Victory won in fight against curbs on right to worship

By Roy Landersen
December 14, 2020

An important victory for the constitutional right of freedom to worship was won Nov. 25 with the overturn of New York Gov. Andrew Cuomo’s discriminatory lockdown limits on churches, synagogues and other places of worship. The U.S. Supreme Court granted an injunction requested by religious groups in New York City by a 5-4 majority.

It challenged the regulations, ostensibly imposed to slow the spread of COVID-19, as “singl[ing] out houses of worship for especially harsh treatment,” finding they are unconstitutional and discriminatory compared to more expansive rules set by the governor for secular establishments. 

The lawsuits were filed by the Roman Catholic Diocese of Brooklyn, New York, and two Orthodox Jewish synagogues, also in Brooklyn. Cuomo had issued, but then rescinded for now, restrictions in coronavirus “hot spots” designated as red and orange zones that limited indoor religious gatherings to 10 and 25 people respectively. 

On behalf of the synagogues, Agud-ath Israel of America argued that the governor had specifically targeted Orthodox Jewish communities by gerrymandering the boundaries of these zones to include heavily Orthodox areas. 

“Members of this court are not public health experts, and we should respect the judgment of those with special expertise,” the unsigned majority decision says. “But even in a pandemic, the Constitution cannot be put away and forgotten.” 

“While the pandemic poses many grave challenges,” Justice Neil Gorsuch wrote in a separate concurring opinion, “there is no world in which the Constitution tolerates color-coded executive edicts that reopen liquor stores and bike shops but shutter churches, synagogues and mosques.” 

“The only explanation for treating religious places differently,” Gorsuch said, “seems to be a judgment that what happens there just isn’t as ‘essential’ as what happens in secular spaces.” 

That is exactly the kind of discrimination the First Amendment forbids,” he concluded. 

Earlier discriminatory rulings

The Supreme Court had ruled earlier this year against challenges to similar double standards set by the state governments in Nevada and California. This was before the recent appointment of Amy Coney Barrett by President Donald Trump. 

Her appointment was decried by many liberals because she is Catholic. Democratic Sen. Dianne Feinstein had lectured Coney Barrett during her previous confirmation hearing to an appeals court judgeship, telling her “the dogma lives loudly within you.” 

In a Nov. 12 talk to the Federalist Society, Justice Samuel Alito commented on the earlier Supreme Court ruling backing discriminatory limits on religious gatherings set by the governor of Nevada. Alito pointed to the danger of the rights to worship and free speech being demoted to “second class” rights. “A church, a synagogue or mosque, regardless of its size, may not admit more than 50 persons, but casinos and certain other favored facilities may admit 50% of their maximum occupancy,” he said, “and in the case of gigantic Las Vegas casinos, this means that thousands of patrons are allowed.” 

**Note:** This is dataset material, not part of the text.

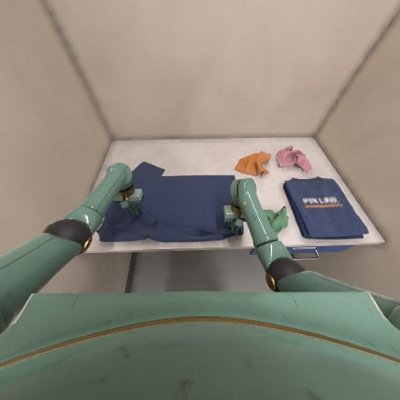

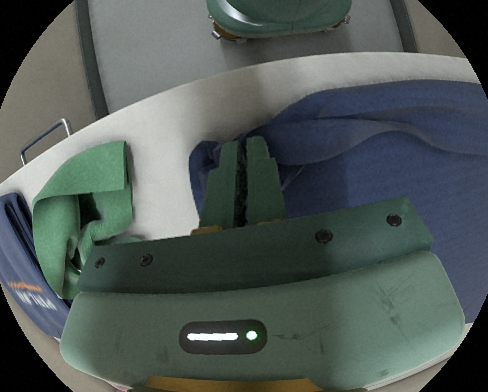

Donna Lieberman, director of the New York Civil Liberties Union, and Daniel Mach, director of the American Civil Liberties Union’s Program of Freedom of Religion and Belief, attacked the ruling. “The freedom to worship is one of our most cherished fundamental rights,” Mach said, “but it does not include a license to harm others or endanger public health.” 

Left unanswered, however, was the discriminatory difference in Cuomo’s restrictions on religious services as opposed to grocery stores, political meetings and other gathering locations. As Alito pointed out, “even a public health emergency does not absolve” the court of its “duty to defend the Constitution.”